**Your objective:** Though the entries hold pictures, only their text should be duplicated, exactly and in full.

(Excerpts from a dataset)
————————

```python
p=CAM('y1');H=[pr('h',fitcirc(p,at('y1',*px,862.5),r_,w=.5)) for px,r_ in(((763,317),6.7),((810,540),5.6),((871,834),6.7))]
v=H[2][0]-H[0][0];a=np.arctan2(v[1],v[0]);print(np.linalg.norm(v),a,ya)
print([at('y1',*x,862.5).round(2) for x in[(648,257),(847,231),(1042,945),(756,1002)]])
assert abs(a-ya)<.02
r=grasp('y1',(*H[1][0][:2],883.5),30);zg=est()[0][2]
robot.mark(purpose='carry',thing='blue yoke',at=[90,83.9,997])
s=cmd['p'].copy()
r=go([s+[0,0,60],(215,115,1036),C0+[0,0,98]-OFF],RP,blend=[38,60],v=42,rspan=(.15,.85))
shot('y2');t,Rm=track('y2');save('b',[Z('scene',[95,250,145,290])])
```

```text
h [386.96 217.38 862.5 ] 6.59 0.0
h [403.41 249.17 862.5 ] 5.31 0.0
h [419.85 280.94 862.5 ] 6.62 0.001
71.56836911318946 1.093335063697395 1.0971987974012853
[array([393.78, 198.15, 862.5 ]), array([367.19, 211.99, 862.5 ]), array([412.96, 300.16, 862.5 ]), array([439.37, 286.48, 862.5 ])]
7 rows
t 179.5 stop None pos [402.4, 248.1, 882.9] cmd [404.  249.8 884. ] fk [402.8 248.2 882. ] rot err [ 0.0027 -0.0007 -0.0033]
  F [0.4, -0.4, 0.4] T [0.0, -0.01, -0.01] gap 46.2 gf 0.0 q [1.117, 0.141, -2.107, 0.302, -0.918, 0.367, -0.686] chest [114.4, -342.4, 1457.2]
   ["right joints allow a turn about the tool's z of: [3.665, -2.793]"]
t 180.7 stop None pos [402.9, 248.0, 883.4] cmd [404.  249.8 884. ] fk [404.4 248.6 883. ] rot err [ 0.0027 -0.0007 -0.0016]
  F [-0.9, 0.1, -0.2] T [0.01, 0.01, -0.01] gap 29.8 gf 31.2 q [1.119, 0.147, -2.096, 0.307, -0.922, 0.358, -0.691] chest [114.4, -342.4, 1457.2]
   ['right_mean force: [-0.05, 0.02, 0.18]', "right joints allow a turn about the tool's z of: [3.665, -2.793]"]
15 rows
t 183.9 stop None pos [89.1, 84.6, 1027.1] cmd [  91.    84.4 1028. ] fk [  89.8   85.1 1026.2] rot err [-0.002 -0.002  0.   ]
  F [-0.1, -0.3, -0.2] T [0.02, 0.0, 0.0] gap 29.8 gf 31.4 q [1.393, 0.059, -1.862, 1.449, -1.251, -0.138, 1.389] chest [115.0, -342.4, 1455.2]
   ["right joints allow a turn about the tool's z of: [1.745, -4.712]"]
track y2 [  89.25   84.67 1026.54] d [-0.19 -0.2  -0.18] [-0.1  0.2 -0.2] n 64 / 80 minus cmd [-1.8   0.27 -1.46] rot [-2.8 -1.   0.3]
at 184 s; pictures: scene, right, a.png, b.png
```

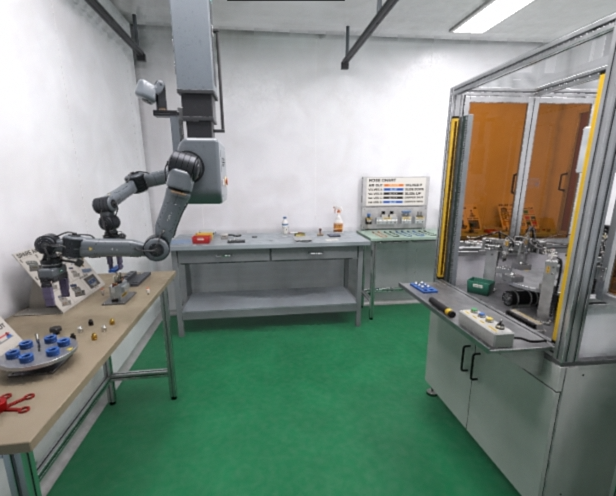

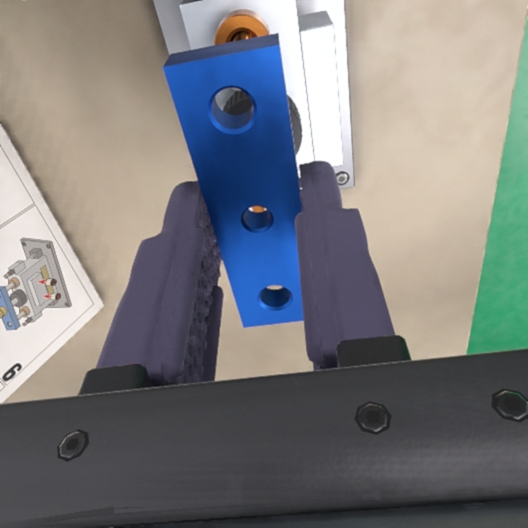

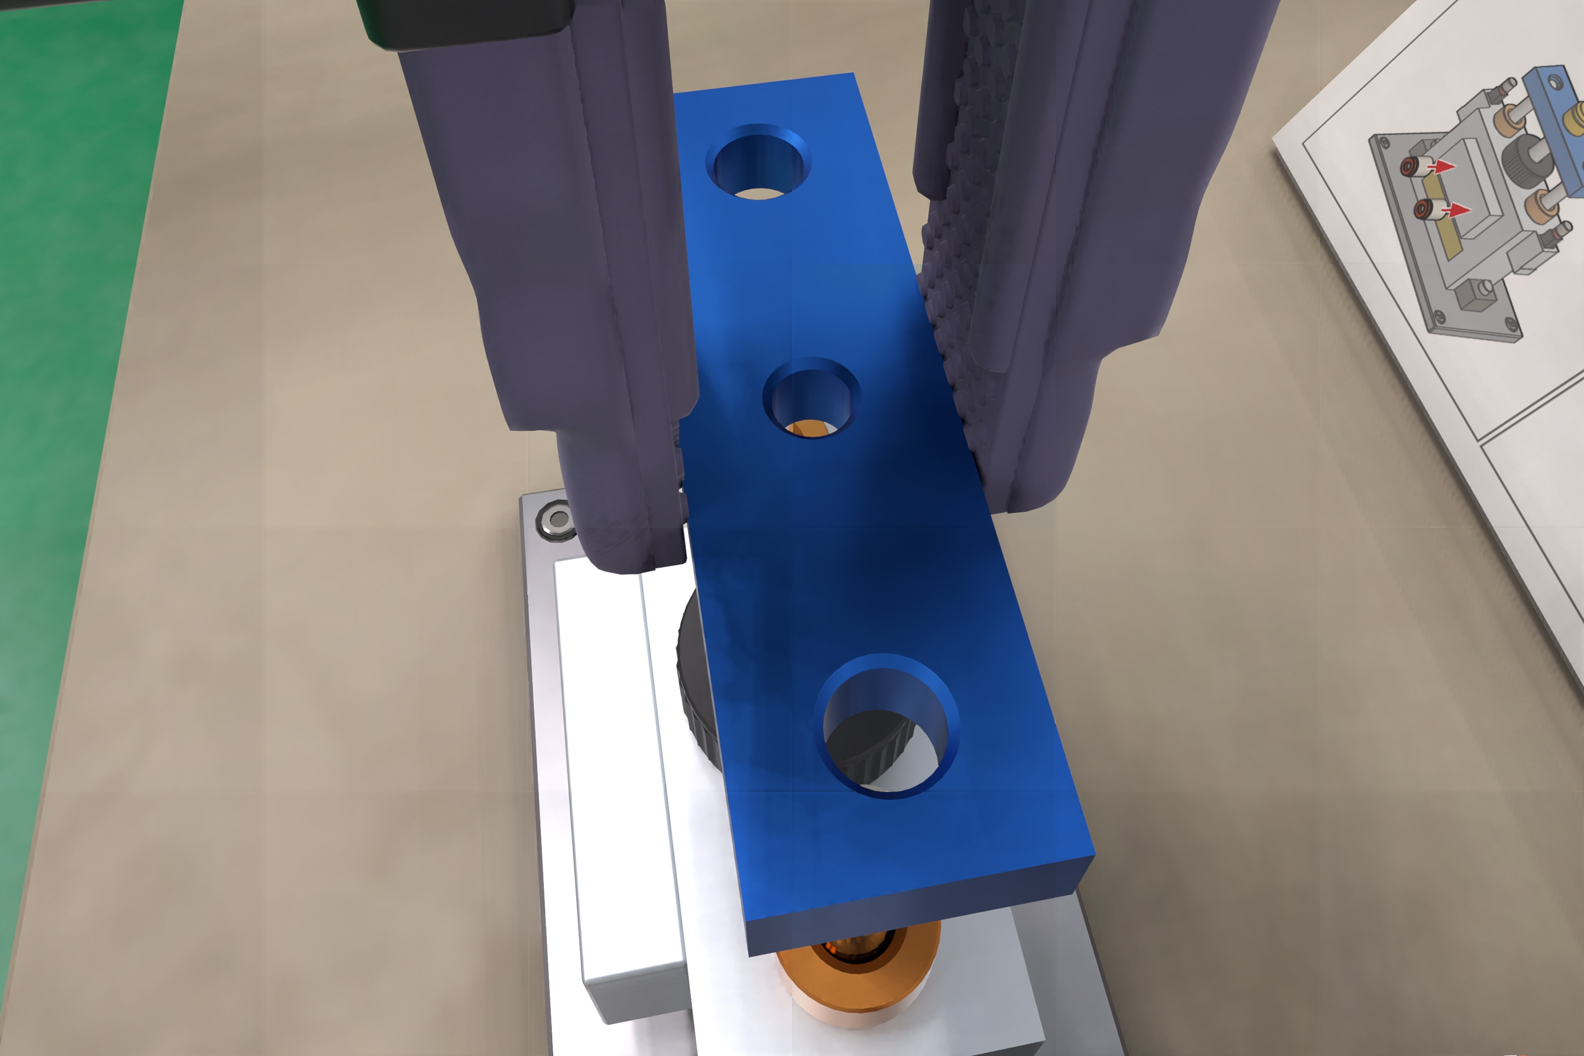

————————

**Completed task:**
```python
p=CAM('y1');H=[pr('h',fitcirc(p,at('y1',*px,862.5),r_,w=.5)) for px,r_ in(((763,317),6.7),((810,540),5.6),((871,834),6.7))]
v=H[2][0]-H[0][0];a=np.arctan2(v[1],v[0]);print(np.linalg.norm(v),a,ya)
print([at('y1',*x,862.5).round(2) for x in[(648,257),(847,231),(1042,945),(756,1002)]])
assert abs(a-ya)<.02
r=grasp('y1',(*H[1][0][:2],883.5),30);zg=est()[0][2]
robot.mark(purpose='carry',thing='blue yoke',at=[90,83.9,997])
s=cmd['p'].copy()
r=go([s+[0,0,60],(215,115,1036),C0+[0,0,98]-OFF],RP,blend=[38,60],v=42,rspan=(.15,.85))
shot('y2');t,Rm=track('y2');save('b',[Z('scene',[95,250,145,290])])
```

```text
h [386.96 217.38 862.5 ] 6.59 0.0
h [403.41 249.17 862.5 ] 5.31 0.0
h [419.85 280.94 862.5 ] 6.62 0.001
71.56836911318946 1.093335063697395 1.0971987974012853
[array([393.78, 198.15, 862.5 ]), array([367.19, 211.99, 862.5 ]), array([412.96, 300.16, 862.5 ]), array([439.37, 286.48, 862.5 ])]
7 rows
t 179.5 stop None pos [402.4, 248.1, 882.9] cmd [404.  249.8 884. ] fk [402.8 248.2 882. ] rot err [ 0.0027 -0.0007 -0.0033]
  F [0.4, -0.4, 0.4] T [0.0, -0.01, -0.01] gap 46.2 gf 0.0 q [1.117, 0.141, -2.107, 0.302, -0.918, 0.367, -0.686] chest [114.4, -342.4, 1457.2]
   ["right joints allow a turn about the tool's z of: [3.665, -2.793]"]
t 180.7 stop None pos [402.9, 248.0, 883.4] cmd [404.  249.8 884. ] fk [404.4 248.6 883. ] rot err [ 0.0027 -0.0007 -0.0016]
  F [-0.9, 0.1, -0.2] T [0.01, 0.01, -0.01] gap 29.8 gf 31.2 q [1.119, 0.147, -2.096, 0.307, -0.922, 0.358, -0.691] chest [114.4, -342.4, 1457.2]
   ['right_mean force: [-0.05, 0.02, 0.18]', "right joints allow a turn about the tool's z of: [3.665, -2.793]"]
15 rows
t 183.9 stop None pos [89.1, 84.6, 1027.1] cmd [  91.    84.4 1028. ] fk [  89.8   85.1 1026.2] rot err [-0.002 -0.002  0.   ]
  F [-0.1, -0.3, -0.2] T [0.02, 0.0, 0.0] gap 29.8 gf 31.4 q [1.393, 0.059, -1.862, 1.449, -1.251, -0.138, 1.389] chest [115.0, -342.4, 1455.2]
   ["right joints allow a turn about the tool's z of: [1.745, -4.712]"]
track y2 [  89.25   84.67 1026.54] d [-0.19 -0.2  -0.18] [-0.1  0.2 -0.2] n 64 / 80 minus cmd [-1.8   0.27 -1.46] rot [-2.8 -1.   0.3]
at 184 s; pictures: scene, right, a.png, b.png
```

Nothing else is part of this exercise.